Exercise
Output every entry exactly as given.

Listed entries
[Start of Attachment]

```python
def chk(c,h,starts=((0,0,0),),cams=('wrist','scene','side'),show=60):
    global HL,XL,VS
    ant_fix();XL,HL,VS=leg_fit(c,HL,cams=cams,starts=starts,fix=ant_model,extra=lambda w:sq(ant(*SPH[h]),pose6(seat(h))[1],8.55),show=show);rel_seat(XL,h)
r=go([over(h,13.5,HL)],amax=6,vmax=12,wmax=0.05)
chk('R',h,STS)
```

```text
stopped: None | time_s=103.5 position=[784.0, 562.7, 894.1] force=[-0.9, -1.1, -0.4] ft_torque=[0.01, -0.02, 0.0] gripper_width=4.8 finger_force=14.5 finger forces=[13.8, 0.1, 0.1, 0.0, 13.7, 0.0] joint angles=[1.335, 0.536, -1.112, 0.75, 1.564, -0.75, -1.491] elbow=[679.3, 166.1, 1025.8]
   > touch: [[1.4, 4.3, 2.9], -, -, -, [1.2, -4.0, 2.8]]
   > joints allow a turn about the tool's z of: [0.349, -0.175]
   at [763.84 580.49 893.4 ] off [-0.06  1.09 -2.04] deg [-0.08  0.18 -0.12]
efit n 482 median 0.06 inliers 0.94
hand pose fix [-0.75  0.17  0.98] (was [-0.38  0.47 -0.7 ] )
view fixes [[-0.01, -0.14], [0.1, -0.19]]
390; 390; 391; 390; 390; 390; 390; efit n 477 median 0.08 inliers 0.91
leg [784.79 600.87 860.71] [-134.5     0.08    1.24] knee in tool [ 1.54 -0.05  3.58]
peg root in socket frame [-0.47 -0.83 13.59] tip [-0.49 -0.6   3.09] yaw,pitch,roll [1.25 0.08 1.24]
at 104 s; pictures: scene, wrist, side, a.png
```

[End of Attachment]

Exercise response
```python
def chk(c,h,starts=((0,0,0),),cams=('wrist','scene','side'),show=60):
    global HL,XL,VS
    ant_fix();XL,HL,VS=leg_fit(c,HL,cams=cams,starts=starts,fix=ant_model,extra=lambda w:sq(ant(*SPH[h]),pose6(seat(h))[1],8.55),show=show);rel_seat(XL,h)
r=go([over(h,13.5,HL)],amax=6,vmax=12,wmax=0.05)
chk('R',h,STS)
```

```text
stopped: None | time_s=103.5 position=[784.0, 562.7, 894.1] force=[-0.9, -1.1, -0.4] ft_torque=[0.01, -0.02, 0.0] gripper_width=4.8 finger_force=14.5 finger forces=[13.8, 0.1, 0.1, 0.0, 13.7, 0.0] joint angles=[1.335, 0.536, -1.112, 0.75, 1.564, -0.75, -1.491] elbow=[679.3, 166.1, 1025.8]
   > touch: [[1.4, 4.3, 2.9], -, -, -, [1.2, -4.0, 2.8]]
   > joints allow a turn about the tool's z of: [0.349, -0.175]
   at [763.84 580.49 893.4 ] off [-0.06  1.09 -2.04] deg [-0.08  0.18 -0.12]
efit n 482 median 0.06 inliers 0.94
hand pose fix [-0.75  0.17  0.98] (was [-0.38  0.47 -0.7 ] )
view fixes [[-0.01, -0.14], [0.1, -0.19]]
390; 390; 391; 390; 390; 390; 390; efit n 477 median 0.08 inliers 0.91
leg [784.79 600.87 860.71] [-134.5     0.08    1.24] knee in tool [ 1.54 -0.05  3.58]
peg root in socket frame [-0.47 -0.83 13.59] tip [-0.49 -0.6   3.09] yaw,pitch,roll [1.25 0.08 1.24]
at 104 s; pictures: scene, wrist, side, a.png
```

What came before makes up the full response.